Nell’ambito del ciclo di incontri online tenuti dal Prof. Giacomo Cavillier, questo aperitivo con l’Egittologo si incentra sul tema della musica e danza nell’Egitto faraonico nel loro significato di veicolo di diffusione della cultura e del rito che afferiscono al tempio e al sovrano. Ancora oggi si assiste all’Aida e si può apprezzarne la scenografia ispirata all’Egitto e ai suoi simboli e miti. Le melodie e le danze che accompagnavano le processioni, le preghiere durante le feste religiose e anche gli intrattenimenti a corte costituiscono strumenti essenziali per manifestare la grandezza e la complessità di questa civiltà.
L’Aida: riportare in vita i fasti del passato
Il professor Cavillier inizia la sua trattazione partendo da un’immagine e da una frase molto speciale, un recitativo particolare: ”La fatal pietra sovra me si chiuse” parte della grande scenografia e del testo della famosissima opera lirica Aida, che introduce bene il nostro argomento: la danza e la musica nell’Antico Egitto.
La civiltà egizia saputo profondere una serie di elementi che confluiscono nel loro modus vivendi: la danza, la musica, la ritualità, la preghiera e anche il culto fanno parte di un mondo piuttosto complesso, ma che ha i suoi codici di interpretazione.
Nel momento in cui a Verdi venne commissionata un’opera che dovesse dare lustro alla costruzione del canale di Suez e che doveva, in qualche maniera, rappresentare la grandezza dell’Egitto, sia come civiltà che nella grandiosità della scenografia, e la grandissima epopea dei faraoni, il compositore ha voluto essere il più possibile fedele alle fonti che aveva a disposizione. Infatti ricordiamo ciò che viene detto sulle origini dell’Aida e cioè che le scene saranno basate sulle descrizioni storiche e i costumi disegnati sui modelli dei bassorilievi dell’Alto Egitto.

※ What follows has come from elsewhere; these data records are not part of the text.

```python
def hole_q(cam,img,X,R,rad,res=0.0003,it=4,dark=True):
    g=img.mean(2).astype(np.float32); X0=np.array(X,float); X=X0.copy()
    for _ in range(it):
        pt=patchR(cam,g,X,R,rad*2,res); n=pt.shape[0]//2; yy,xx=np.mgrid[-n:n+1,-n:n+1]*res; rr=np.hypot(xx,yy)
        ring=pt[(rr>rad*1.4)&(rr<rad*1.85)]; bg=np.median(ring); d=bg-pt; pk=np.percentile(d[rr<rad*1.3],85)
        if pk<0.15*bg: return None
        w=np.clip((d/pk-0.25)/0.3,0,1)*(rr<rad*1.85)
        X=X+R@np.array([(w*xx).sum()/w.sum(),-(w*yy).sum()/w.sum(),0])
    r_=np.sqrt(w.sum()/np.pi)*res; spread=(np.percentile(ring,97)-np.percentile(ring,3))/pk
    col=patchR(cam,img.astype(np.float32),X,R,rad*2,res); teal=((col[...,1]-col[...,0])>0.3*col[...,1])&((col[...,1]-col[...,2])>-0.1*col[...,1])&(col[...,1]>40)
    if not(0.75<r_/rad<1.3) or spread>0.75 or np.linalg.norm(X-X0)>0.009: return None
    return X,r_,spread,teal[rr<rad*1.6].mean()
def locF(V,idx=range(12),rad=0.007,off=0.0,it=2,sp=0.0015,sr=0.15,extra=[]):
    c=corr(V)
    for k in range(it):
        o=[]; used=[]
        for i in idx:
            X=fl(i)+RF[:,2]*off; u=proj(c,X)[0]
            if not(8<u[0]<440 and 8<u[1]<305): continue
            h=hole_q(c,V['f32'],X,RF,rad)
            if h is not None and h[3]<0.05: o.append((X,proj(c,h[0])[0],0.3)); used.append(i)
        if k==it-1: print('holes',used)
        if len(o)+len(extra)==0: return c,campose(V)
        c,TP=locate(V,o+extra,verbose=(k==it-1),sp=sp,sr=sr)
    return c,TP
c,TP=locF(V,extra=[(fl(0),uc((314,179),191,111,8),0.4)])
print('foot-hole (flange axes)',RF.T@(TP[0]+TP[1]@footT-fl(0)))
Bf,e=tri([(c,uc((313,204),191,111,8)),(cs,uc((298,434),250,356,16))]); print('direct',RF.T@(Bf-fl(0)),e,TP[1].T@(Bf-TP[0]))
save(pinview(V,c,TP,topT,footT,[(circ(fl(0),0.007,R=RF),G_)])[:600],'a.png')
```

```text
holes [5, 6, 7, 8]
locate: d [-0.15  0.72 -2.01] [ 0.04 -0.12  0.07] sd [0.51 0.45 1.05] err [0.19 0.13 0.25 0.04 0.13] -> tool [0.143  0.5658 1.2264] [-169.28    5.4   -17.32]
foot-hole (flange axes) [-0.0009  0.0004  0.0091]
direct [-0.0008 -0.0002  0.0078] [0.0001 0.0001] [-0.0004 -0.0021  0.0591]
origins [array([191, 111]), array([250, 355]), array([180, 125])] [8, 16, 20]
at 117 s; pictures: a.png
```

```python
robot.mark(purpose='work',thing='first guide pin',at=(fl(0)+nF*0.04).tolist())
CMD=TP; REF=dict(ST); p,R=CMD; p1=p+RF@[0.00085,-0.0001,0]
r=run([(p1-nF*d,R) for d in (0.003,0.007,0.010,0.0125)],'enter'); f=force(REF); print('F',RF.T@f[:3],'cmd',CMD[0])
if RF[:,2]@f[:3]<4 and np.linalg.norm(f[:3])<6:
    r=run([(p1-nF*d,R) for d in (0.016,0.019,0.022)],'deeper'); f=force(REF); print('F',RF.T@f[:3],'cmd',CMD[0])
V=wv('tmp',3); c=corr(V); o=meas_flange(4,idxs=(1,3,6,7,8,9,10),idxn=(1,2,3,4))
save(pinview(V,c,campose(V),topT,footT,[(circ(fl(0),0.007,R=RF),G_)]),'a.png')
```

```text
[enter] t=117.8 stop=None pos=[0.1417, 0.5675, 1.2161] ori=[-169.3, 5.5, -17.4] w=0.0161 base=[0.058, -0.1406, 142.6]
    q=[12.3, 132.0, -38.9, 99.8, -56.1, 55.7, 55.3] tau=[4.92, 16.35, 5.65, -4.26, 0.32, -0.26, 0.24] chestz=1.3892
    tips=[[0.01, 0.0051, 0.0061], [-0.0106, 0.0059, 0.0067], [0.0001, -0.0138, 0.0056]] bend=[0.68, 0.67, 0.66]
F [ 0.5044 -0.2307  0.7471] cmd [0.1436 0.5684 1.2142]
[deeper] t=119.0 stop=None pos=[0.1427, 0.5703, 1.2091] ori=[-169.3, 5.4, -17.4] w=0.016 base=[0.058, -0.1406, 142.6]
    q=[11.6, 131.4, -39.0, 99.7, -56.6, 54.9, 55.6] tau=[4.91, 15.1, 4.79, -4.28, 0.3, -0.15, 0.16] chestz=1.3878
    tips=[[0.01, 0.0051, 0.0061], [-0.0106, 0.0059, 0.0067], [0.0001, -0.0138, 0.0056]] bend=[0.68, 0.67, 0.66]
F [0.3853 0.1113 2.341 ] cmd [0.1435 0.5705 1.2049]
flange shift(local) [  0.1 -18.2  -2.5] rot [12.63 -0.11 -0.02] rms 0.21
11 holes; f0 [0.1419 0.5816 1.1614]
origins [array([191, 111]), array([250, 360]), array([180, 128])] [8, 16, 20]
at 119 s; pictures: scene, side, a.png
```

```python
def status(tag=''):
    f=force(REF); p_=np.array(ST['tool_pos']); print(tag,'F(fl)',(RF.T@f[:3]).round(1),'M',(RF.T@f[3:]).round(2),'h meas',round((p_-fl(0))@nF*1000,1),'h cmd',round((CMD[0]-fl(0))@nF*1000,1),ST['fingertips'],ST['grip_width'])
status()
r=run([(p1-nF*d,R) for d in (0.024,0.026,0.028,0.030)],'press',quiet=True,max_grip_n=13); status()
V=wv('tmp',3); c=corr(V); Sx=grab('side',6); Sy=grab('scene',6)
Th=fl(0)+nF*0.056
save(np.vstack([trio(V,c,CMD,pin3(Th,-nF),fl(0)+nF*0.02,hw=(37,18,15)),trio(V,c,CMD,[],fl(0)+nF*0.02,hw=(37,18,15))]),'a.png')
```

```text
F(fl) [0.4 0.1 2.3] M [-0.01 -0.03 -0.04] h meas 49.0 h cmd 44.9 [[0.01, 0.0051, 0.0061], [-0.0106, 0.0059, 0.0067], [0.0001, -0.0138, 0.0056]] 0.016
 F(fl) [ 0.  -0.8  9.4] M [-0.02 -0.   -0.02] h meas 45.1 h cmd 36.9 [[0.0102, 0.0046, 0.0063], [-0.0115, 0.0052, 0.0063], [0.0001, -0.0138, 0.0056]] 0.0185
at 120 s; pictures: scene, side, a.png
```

Tutto ciò anche grazie alla collaborazione fra Giuseppe Verdi e Auguste Mariette che in quel momento è il più grande degli egittologi presenti in Egitto e che sostanzialmente ha fatto i primi scavi in tutto l’Egitto, in modo da avviare la conoscenza globale della civiltà egizia e di tutti i suoi monumenti. Infatti l’Aida, già con la sua scenografia, ripropone, al di là della struttura e della trama, la bellezza e la monumentalità dei templi e dell’architettura egiziana.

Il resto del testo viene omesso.